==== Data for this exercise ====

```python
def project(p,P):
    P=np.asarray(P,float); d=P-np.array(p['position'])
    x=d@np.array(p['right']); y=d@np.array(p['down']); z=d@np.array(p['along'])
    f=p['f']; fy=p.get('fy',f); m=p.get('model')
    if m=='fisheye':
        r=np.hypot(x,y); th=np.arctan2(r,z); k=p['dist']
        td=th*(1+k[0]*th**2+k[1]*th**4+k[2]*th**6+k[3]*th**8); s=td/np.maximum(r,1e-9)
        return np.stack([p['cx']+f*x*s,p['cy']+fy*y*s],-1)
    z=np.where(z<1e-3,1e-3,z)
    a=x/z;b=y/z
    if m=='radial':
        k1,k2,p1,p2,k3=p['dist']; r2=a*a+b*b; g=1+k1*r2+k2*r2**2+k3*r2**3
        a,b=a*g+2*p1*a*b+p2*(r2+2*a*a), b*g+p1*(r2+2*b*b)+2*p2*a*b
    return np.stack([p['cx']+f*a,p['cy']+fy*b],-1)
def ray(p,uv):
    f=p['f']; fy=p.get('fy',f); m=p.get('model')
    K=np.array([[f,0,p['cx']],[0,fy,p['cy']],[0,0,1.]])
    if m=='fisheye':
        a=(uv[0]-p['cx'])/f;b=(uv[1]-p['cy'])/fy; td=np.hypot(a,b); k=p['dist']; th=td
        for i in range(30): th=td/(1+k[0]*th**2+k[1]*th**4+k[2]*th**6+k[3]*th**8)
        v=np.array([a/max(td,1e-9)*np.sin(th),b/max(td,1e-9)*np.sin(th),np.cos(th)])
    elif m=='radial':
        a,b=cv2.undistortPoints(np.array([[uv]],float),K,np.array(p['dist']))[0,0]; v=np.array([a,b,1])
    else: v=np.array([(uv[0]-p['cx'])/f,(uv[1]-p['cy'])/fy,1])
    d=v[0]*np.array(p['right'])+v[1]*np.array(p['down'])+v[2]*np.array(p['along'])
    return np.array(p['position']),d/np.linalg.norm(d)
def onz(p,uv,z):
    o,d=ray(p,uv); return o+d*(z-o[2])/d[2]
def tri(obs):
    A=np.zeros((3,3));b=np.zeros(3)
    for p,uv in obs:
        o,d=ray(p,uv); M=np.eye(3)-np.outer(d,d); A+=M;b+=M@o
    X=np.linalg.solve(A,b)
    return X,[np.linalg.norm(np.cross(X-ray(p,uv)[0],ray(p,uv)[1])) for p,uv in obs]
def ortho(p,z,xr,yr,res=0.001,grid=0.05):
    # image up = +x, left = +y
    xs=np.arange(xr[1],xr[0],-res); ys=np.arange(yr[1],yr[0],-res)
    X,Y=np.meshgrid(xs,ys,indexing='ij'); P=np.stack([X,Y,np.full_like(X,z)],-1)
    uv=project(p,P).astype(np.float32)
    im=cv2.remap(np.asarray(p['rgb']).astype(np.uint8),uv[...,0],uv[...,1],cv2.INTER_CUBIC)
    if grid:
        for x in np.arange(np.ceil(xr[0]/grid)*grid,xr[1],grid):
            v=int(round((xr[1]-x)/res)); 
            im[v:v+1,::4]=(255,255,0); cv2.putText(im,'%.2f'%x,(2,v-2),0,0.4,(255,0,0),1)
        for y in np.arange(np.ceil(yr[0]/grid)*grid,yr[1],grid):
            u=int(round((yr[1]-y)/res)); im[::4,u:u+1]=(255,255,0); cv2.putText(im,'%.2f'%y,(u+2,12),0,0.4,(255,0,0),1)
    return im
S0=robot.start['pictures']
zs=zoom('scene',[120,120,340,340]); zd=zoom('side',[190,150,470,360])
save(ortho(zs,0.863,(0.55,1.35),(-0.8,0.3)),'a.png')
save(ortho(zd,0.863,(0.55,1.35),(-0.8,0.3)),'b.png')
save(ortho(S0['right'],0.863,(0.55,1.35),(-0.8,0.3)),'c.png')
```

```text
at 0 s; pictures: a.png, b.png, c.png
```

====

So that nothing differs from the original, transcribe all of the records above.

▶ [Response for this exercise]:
```python
def project(p,P):
    P=np.asarray(P,float); d=P-np.array(p['position'])
    x=d@np.array(p['right']); y=d@np.array(p['down']); z=d@np.array(p['along'])
    f=p['f']; fy=p.get('fy',f); m=p.get('model')
    if m=='fisheye':
        r=np.hypot(x,y); th=np.arctan2(r,z); k=p['dist']
        td=th*(1+k[0]*th**2+k[1]*th**4+k[2]*th**6+k[3]*th**8); s=td/np.maximum(r,1e-9)
        return np.stack([p['cx']+f*x*s,p['cy']+fy*y*s],-1)
    z=np.where(z<1e-3,1e-3,z)
    a=x/z;b=y/z
    if m=='radial':
        k1,k2,p1,p2,k3=p['dist']; r2=a*a+b*b; g=1+k1*r2+k2*r2**2+k3*r2**3
        a,b=a*g+2*p1*a*b+p2*(r2+2*a*a), b*g+p1*(r2+2*b*b)+2*p2*a*b
    return np.stack([p['cx']+f*a,p['cy']+fy*b],-1)
def ray(p,uv):
    f=p['f']; fy=p.get('fy',f); m=p.get('model')
    K=np.array([[f,0,p['cx']],[0,fy,p['cy']],[0,0,1.]])
    if m=='fisheye':
        a=(uv[0]-p['cx'])/f;b=(uv[1]-p['cy'])/fy; td=np.hypot(a,b); k=p['dist']; th=td
        for i in range(30): th=td/(1+k[0]*th**2+k[1]*th**4+k[2]*th**6+k[3]*th**8)
        v=np.array([a/max(td,1e-9)*np.sin(th),b/max(td,1e-9)*np.sin(th),np.cos(th)])
    elif m=='radial':
        a,b=cv2.undistortPoints(np.array([[uv]],float),K,np.array(p['dist']))[0,0]; v=np.array([a,b,1])
    else: v=np.array([(uv[0]-p['cx'])/f,(uv[1]-p['cy'])/fy,1])
    d=v[0]*np.array(p['right'])+v[1]*np.array(p['down'])+v[2]*np.array(p['along'])
    return np.array(p['position']),d/np.linalg.norm(d)
def onz(p,uv,z):
    o,d=ray(p,uv); return o+d*(z-o[2])/d[2]
def tri(obs):
    A=np.zeros((3,3));b=np.zeros(3)
    for p,uv in obs:
        o,d=ray(p,uv); M=np.eye(3)-np.outer(d,d); A+=M;b+=M@o
    X=np.linalg.solve(A,b)
    return X,[np.linalg.norm(np.cross(X-ray(p,uv)[0],ray(p,uv)[1])) for p,uv in obs]
def ortho(p,z,xr,yr,res=0.001,grid=0.05):
    # image up = +x, left = +y
    xs=np.arange(xr[1],xr[0],-res); ys=np.arange(yr[1],yr[0],-res)
    X,Y=np.meshgrid(xs,ys,indexing='ij'); P=np.stack([X,Y,np.full_like(X,z)],-1)
    uv=project(p,P).astype(np.float32)
    im=cv2.remap(np.asarray(p['rgb']).astype(np.uint8),uv[...,0],uv[...,1],cv2.INTER_CUBIC)
    if grid:
        for x in np.arange(np.ceil(xr[0]/grid)*grid,xr[1],grid):
            v=int(round((xr[1]-x)/res)); 
            im[v:v+1,::4]=(255,255,0); cv2.putText(im,'%.2f'%x,(2,v-2),0,0.4,(255,0,0),1)
        for y in np.arange(np.ceil(yr[0]/grid)*grid,yr[1],grid):
            u=int(round((yr[1]-y)/res)); im[::4,u:u+1]=(255,255,0); cv2.putText(im,'%.2f'%y,(u+2,12),0,0.4,(255,0,0),1)
    return im
S0=robot.start['pictures']
zs=zoom('scene',[120,120,340,340]); zd=zoom('side',[190,150,470,360])
save(ortho(zs,0.863,(0.55,1.35),(-0.8,0.3)),'a.png')
save(ortho(zd,0.863,(0.55,1.35),(-0.8,0.3)),'b.png')
save(ortho(S0['right'],0.863,(0.55,1.35),(-0.8,0.3)),'c.png')
```

```text
at 0 s; pictures: a.png, b.png, c.png
```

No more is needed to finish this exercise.